「アカデミー賞主要4部門受賞」と言うと、どれだけ重厚で壮大な作品なのかと思ったら、とても軽くて心地良い温度感の作品だった。
2023年でいうところの「蛙化現象」がテーマの作品で、冒頭のウディアレンのセリフ「私を会員にするようなクラブに入りたくない」という言葉が意味する通りのストーリーが展開される。
小ネタ程度の扱いだけど、のちの映画「クラッシュ」に通じる性癖をもったアニーの兄もとても良かった。

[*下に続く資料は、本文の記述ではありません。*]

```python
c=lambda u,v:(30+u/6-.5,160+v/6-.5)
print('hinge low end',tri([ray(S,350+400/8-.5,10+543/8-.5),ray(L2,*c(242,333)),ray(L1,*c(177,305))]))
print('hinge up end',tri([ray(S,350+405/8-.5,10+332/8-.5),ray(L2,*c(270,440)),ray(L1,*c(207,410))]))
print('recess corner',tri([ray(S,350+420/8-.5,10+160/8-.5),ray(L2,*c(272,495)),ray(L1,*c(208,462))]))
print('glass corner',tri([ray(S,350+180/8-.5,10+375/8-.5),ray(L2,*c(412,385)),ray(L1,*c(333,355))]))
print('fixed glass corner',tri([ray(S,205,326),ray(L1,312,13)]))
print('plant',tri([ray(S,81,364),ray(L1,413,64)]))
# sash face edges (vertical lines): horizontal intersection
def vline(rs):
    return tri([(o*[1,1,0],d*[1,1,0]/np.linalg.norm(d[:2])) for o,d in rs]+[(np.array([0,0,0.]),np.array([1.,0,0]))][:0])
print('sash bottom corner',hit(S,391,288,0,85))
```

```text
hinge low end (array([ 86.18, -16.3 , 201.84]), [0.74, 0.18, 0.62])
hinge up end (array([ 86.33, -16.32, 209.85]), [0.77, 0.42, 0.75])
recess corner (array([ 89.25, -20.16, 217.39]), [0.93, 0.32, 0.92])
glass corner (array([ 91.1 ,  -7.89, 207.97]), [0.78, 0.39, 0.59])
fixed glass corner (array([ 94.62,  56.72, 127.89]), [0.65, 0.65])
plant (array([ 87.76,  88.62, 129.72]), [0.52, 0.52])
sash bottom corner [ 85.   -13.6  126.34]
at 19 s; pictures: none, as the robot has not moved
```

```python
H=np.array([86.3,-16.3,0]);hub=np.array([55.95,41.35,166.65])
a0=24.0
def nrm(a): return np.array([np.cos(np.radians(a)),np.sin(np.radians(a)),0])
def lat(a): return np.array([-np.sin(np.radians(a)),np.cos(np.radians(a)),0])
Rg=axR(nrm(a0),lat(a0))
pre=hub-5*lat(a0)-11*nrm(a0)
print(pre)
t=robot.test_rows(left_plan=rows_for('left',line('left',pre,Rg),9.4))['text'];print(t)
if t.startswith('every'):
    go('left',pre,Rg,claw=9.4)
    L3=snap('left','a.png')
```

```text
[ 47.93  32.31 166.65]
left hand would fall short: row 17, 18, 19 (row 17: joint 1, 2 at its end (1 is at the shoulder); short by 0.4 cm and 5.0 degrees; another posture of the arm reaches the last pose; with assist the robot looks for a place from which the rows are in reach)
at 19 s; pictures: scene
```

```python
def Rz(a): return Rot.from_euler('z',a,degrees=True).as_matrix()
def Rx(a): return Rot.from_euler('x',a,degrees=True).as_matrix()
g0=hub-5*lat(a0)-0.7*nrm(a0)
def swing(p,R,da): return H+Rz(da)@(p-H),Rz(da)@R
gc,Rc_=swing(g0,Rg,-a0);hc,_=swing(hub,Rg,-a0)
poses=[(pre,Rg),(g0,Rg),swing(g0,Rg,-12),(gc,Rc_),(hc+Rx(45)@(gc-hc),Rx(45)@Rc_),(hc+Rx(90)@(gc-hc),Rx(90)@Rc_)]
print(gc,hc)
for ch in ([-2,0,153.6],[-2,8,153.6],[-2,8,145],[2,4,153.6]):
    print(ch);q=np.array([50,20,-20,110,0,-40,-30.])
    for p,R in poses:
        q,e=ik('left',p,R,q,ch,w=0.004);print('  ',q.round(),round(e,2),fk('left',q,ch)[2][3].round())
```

ウディアレン演じるアルビー・シンガーはニューヨークへの偏愛など、全編にわたって彼の偏見や屁理屈からくる謎のこだわりについて延々と話し続ける。そして、ふとした拍子に画面正面を向いて観客に語りかけ、その意見をゴリ押してくる。いつも死への強迫観念があって人生は悲惨だと思ってる偏屈中年と、現実で仲良くしたくはないけど、さすが漫談家だけあってジョークが面白いのが良いバランスだった。逆に、アニーホールは好きだなーと思う反面、深く付き合うと大変そうな、ちょうどいい按配のキャラクター像だった。
字幕は延々と繰り出されるセリフ量から追うのが大変だったけど、かなりクセのあるセリフ回しを日本語で違和感のないようによく表現できていたと思う。